Helen braced herself and said it quickly before she lost her strength. “Samantha, I think that the
project is at a point where you can no longer add anything constructive.” No emotion, she told
herself, I must show her no emotion. “You have attributed more than you’ll ever know to this
project, but you’ve done all you can to defend your original idea. The rest will be left up to
Trask.”

Sam felt a rough breath catch in her throat, and she clenched her jaw. “Are you releasing me from
the campaign?”

Helen hardened her face to mask her anguish, and continued. “Samantha, I will do whatever can
be done to succeed with the campaign, but I just don’t feel that you’re necessary to the project.
I’m sorry.” She said the last with a slip in the mask, just enough that her eyes showed a moment’s
hesitation.

Samantha let out a trembling breath. Shock pounded in her chest, and disbelief ran through her
veins. After seeing all that Helen had been willing to do for Samantha, she couldn’t believe that
that same woman was now the one who was letting her go. She felt betrayed and in some foreign
part of her heart, she felt abandoned.

“If that’s the way you feel, then I’ll just wish you the best on the campaign,” Samantha said in her
most professional voice, as she stood straight and unwavering.

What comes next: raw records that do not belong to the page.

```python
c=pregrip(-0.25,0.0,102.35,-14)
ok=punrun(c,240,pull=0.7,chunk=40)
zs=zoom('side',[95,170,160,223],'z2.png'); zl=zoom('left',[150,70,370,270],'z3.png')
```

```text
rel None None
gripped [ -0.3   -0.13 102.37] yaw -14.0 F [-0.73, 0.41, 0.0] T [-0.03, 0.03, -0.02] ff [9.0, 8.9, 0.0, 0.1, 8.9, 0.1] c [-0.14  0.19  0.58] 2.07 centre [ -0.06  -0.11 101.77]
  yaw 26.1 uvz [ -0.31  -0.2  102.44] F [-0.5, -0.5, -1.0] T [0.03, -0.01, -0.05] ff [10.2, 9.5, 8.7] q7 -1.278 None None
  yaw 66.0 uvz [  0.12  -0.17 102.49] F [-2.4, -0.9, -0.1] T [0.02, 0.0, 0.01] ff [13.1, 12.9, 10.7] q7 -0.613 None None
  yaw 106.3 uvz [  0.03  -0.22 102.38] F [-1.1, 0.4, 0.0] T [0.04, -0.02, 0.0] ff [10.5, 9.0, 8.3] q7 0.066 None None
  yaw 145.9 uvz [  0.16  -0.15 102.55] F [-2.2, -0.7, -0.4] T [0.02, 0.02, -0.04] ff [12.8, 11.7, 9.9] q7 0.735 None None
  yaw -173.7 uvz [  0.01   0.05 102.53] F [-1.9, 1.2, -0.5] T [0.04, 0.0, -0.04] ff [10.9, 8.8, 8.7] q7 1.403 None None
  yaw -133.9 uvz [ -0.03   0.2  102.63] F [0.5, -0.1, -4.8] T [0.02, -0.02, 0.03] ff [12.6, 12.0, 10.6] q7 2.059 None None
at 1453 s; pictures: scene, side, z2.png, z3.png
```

Helen couldn’t leave without letting Sam know in some small way that she knew and that she
cared. “Sam, I truly am sorry, and if you were to ever need a...a friend then I would be honored to
be that friend.” She realized how false she must sound, and could only will Sam to believe her.

This time when Sam looked at Helen she saw the person that she remembered. They seemed like
two different people, the one who had defended her, and the one who had discarded her. She
begged with her eyes and pleaded with her heart to know why, but Helen didn’t move. “I’ll
remember that,” Sam said in a cold distant voice.

Helen faltered, and nodded a deeply felt farewell to someone she believed she might never see
again. Samantha walked her to the door, and watched as she walked away down the hall. Just as
she was about to round the corner, Helen turned, and looked at Sam with tormented blue eyes,
and she said, “I hope you feel better soon.” She disappeared around the corner then, and Sam
looked on in disbelief.

When Helen reached the elevator, and after the doors had closed, she squeezed her eyes shut and
leaned her head against the cool of the mirror on the wall. She rubbed her hand back and forth
over her eyes pushing her last image of Sam into the back of her mind. She thought of a million
different ways she could have handled the last ten minutes of her life. She could have told her the
truth, that she knew Sam was sick, she could have been waited until Sam was ready to tell her,
she could have allowed Sam to continue working, she could have...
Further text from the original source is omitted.